Early Childhood Education (EDUC 340)
Ammar Husnain Khan, [email protected],
In this course we will discuss and learn about early childhood development including theories of development, discipline and guidance, instructional methodologies for pre-school children (Ages 3 to 5). Upon completion of this course, with your mastery in various areas of development, you will be able to plan and execute different strategies. You all will also see first-hand how ECE instructors plan and execute their lessons, what are the challenges and rewards of being a part of the ECE environment. The Students will: 1) explain and demonstrate the early childhood development theories. 2) critique articles and papers related to ECE trends. 3) identify and use appropriate strategies to enhance teaching, learning, assessment and evaluation. 4) develop activities across the developmental domains that incorporate the use of preschool education and provide adaptations for all children. 5) acquire knowledge and skills to train prospective colleagues (teachers) as well as learners (students) in ECE trends and pedagogically effective instructional approaches. [Expected enrollment: 20]
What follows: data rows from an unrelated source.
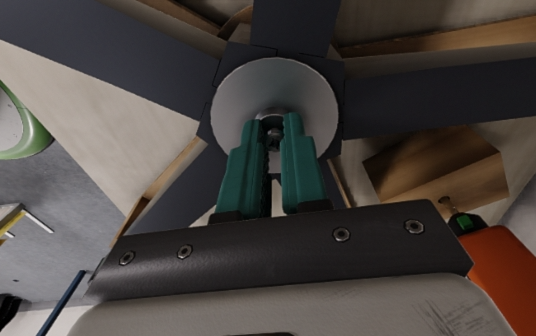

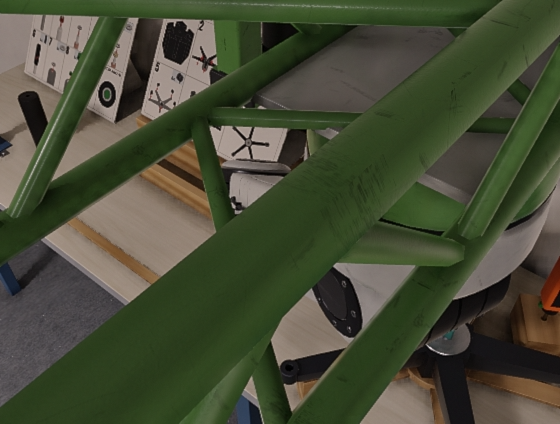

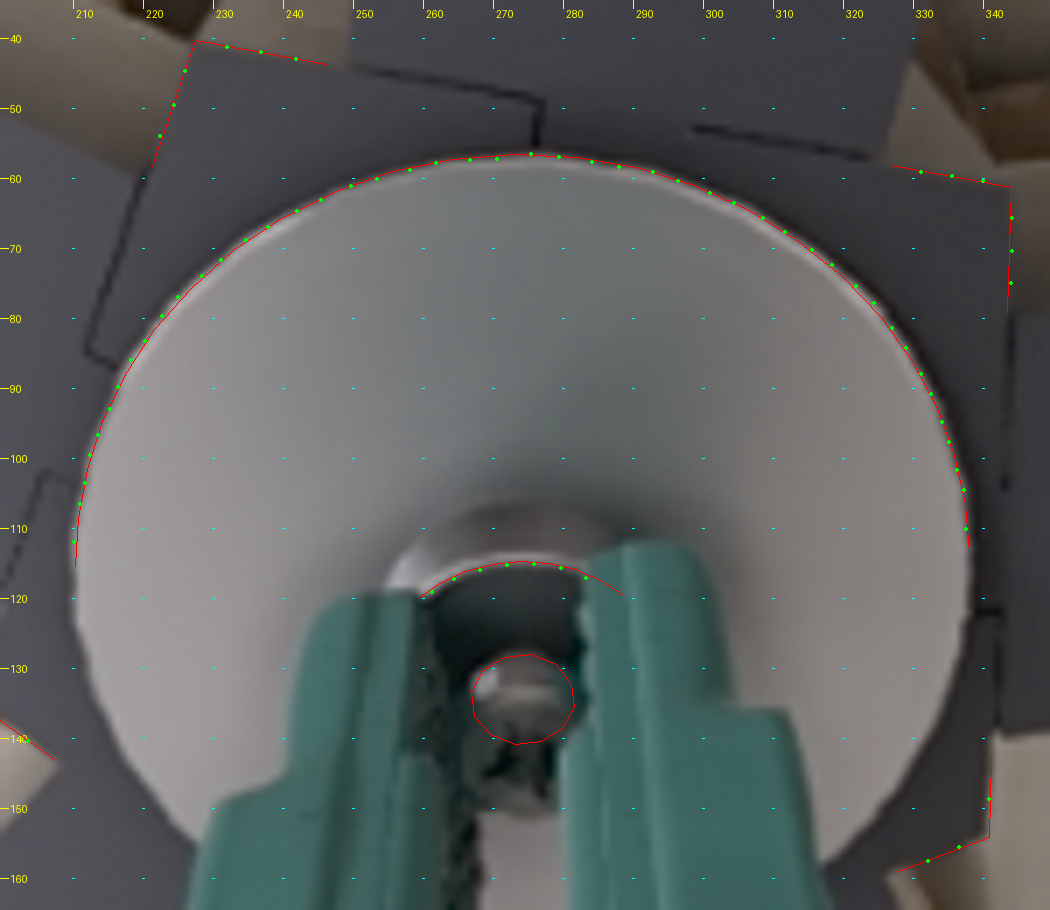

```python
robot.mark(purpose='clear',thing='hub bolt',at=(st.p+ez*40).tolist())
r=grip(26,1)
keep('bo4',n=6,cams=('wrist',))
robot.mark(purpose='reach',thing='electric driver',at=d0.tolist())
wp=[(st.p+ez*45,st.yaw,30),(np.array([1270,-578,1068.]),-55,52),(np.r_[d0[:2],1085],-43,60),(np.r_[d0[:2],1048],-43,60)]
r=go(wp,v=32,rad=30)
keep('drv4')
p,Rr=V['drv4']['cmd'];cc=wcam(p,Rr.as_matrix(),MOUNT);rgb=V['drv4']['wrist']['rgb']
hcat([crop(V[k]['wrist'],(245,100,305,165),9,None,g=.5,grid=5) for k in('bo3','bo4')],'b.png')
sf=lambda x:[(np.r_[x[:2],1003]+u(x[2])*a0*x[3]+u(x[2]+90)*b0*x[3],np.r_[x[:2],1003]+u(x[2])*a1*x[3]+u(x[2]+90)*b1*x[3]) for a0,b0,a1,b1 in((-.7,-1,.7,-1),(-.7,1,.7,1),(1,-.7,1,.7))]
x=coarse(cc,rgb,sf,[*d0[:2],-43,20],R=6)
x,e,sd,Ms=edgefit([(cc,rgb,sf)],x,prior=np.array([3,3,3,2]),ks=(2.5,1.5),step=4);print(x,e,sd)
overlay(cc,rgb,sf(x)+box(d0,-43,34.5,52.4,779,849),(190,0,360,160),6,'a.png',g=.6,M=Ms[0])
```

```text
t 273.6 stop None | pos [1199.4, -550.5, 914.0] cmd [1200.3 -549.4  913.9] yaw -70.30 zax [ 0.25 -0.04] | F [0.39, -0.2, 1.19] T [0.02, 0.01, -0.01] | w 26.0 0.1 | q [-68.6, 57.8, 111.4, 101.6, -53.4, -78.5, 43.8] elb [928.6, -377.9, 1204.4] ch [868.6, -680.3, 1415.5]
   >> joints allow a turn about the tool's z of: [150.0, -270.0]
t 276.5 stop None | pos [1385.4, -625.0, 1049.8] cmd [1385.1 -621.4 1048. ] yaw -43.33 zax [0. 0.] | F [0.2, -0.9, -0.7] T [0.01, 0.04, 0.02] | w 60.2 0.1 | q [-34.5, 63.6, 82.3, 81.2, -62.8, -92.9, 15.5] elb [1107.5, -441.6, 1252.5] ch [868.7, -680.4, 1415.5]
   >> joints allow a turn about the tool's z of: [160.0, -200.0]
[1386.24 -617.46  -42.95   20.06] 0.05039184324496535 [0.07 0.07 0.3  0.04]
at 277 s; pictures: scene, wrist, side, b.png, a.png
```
Learning Theories (EDUC 315)
Ammar Husnain Khan, [email protected],
This course is intended to help the prospective teacher to better understand how students learn. It exposes a number of Learning Theories and looks at the pros and cons of each. A timeline of the development of the various theories also takes a look at the background that led to the development of each theory. It is for the aspiring teacher who is ultimately responsible for the kind of experience provided to the taught. Doing things differently so that students regardless of learner types benefit is the essence of this course. Not only will this course provide an insight into “learner way” but will also highlight the interest and motivation that students display when teachers not only do things right, but do the right things. The course allows you to experience the joys of teaching coupled with the struggle that goes into creating and experiencing the privilege of educating! [Expected enrollment: 15-20]

GST-4006 Culinary Innovation
Sebastian Navas, [email protected], Universidad San Francisco de Quito (USFQ)
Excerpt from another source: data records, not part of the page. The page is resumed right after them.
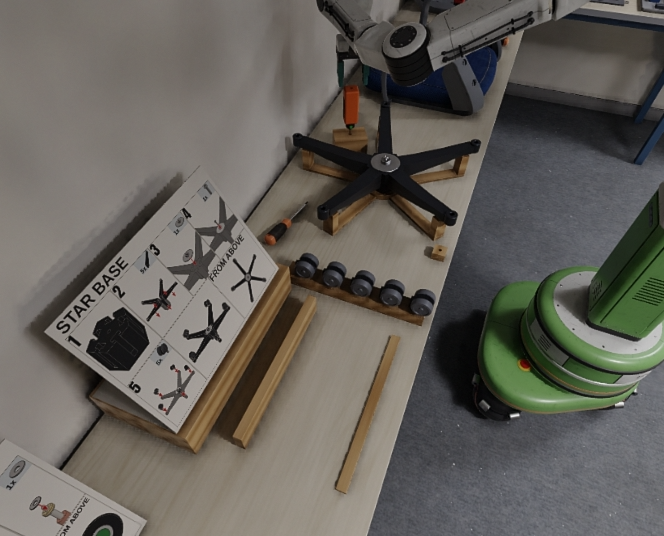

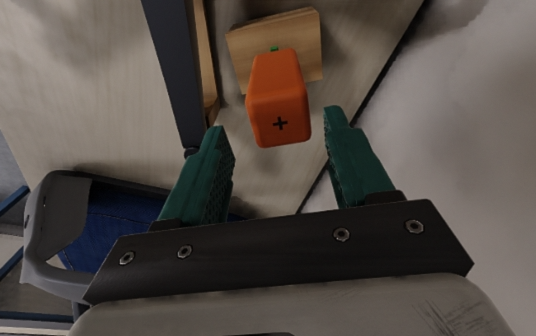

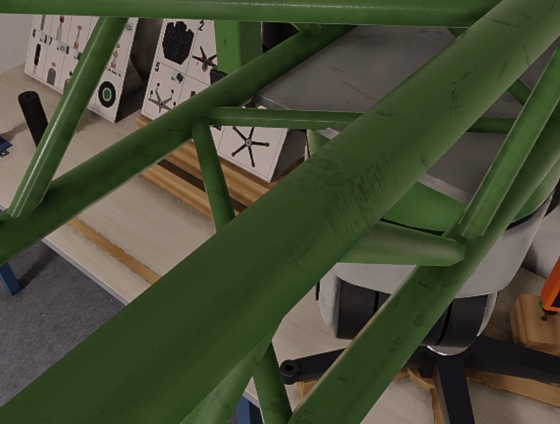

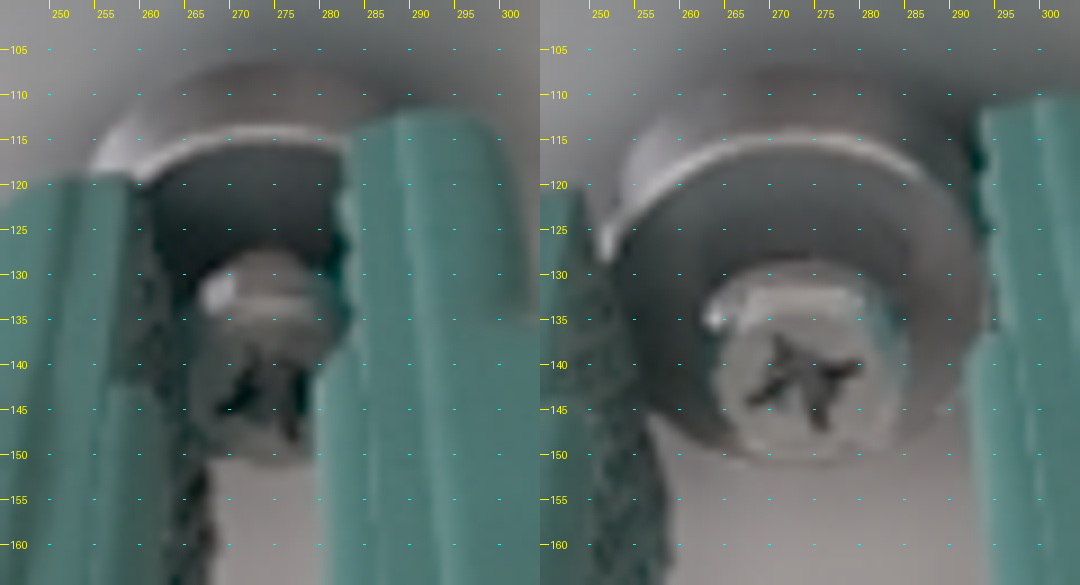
This class is designed so the students learn how to work on methods for innovation. As part of this class students will work in teams to develop a culinary product based on the knowledge and skills acquired, which will be presented to a jury at the end of the semester. The main objective is to develop theoretical knowledge that will be put into practice to understand the process of creating innovative culinary concepts. The students will use design thinking technics and prototyping to create a innovative product, service or process for their culinary concept. [Expected enrollment: 15]
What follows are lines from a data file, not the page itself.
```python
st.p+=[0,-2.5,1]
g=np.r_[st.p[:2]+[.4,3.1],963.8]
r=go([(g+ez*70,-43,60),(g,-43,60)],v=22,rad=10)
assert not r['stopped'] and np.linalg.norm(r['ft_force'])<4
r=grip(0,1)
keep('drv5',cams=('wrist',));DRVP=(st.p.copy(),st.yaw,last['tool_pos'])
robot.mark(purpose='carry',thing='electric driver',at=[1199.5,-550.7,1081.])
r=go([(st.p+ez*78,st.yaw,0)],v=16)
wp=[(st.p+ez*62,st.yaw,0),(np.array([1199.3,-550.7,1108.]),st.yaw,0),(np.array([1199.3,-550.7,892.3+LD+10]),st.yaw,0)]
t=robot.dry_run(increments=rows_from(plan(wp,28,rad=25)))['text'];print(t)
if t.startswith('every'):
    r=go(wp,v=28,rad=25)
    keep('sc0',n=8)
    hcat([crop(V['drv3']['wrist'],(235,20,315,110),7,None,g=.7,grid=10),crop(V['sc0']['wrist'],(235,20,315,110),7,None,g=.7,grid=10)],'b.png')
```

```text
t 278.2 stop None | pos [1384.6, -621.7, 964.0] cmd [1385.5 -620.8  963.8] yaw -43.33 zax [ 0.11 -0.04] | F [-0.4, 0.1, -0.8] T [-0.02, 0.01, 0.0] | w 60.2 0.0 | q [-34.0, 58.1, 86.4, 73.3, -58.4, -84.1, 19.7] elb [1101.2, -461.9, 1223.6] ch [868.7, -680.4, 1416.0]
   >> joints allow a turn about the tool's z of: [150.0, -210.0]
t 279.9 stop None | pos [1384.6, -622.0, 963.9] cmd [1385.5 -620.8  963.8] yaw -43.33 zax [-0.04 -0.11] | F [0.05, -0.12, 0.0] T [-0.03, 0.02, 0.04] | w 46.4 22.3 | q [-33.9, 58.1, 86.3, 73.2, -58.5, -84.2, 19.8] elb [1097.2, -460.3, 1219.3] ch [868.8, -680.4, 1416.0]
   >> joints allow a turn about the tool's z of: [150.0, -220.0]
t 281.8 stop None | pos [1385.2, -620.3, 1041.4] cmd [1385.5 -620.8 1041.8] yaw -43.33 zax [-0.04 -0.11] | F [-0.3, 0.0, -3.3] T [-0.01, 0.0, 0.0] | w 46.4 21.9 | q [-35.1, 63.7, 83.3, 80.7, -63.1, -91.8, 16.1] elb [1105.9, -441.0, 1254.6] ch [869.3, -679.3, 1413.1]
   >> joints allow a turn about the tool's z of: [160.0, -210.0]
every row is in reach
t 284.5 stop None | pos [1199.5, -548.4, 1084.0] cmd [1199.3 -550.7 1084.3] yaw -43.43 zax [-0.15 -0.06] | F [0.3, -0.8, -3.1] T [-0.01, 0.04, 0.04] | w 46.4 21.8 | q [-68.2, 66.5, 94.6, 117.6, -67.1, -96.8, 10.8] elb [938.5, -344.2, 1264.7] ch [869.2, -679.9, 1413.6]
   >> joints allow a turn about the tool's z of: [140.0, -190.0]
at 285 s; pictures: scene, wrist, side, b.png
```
HSP1003 Introduction to Tourism
Juan Carlos Valdivieso, [email protected], Universidad San Francisco de Quito USFQ
Introduction to Tourism covers the general theoretical foundations of tourism as a social, economic, and cultural phenomenon. It includes an analysis of tourism and its sub-systems, i.e., the production of services and complementary activities, as the basis for further studies in planning, organization, and marketing. It studies global tourism trends and their influence on the development of our country. It analyses the socio-cultural, economic and environmental impacts of tourism. It introduces the concepts of sustainable tourism and competitiveness in tourism. This course is complemented with practical exercises. [Expected enrollment: 18]

EXPR340: The Antioch Apothecary: Teas and Tinctures, Syrups and Salves
Beth Bridgeman, [email protected], Antioch College
The course includes an historic overview of various herbal traditions, including indigenous plant medicine, traditional ecological knowledge, herbal medicine in the African diaspora, European herbal traditions such as the Doctrine of Signatures, and American traditions including Thompsonian and Eclectic medicine. Students will explore the use of anthropogenic out-of-place species (invasives) as “resilience teachers” in crafting plant medicine and the establishment of medicinal plant sanctuaries in a time of extinction. Students will also be introduced to concepts of plant communication. This is a hands-on course where students will make teas, tinctures, balms, vinegars, tonics, syrups, salves and poultices for treating many common ailments.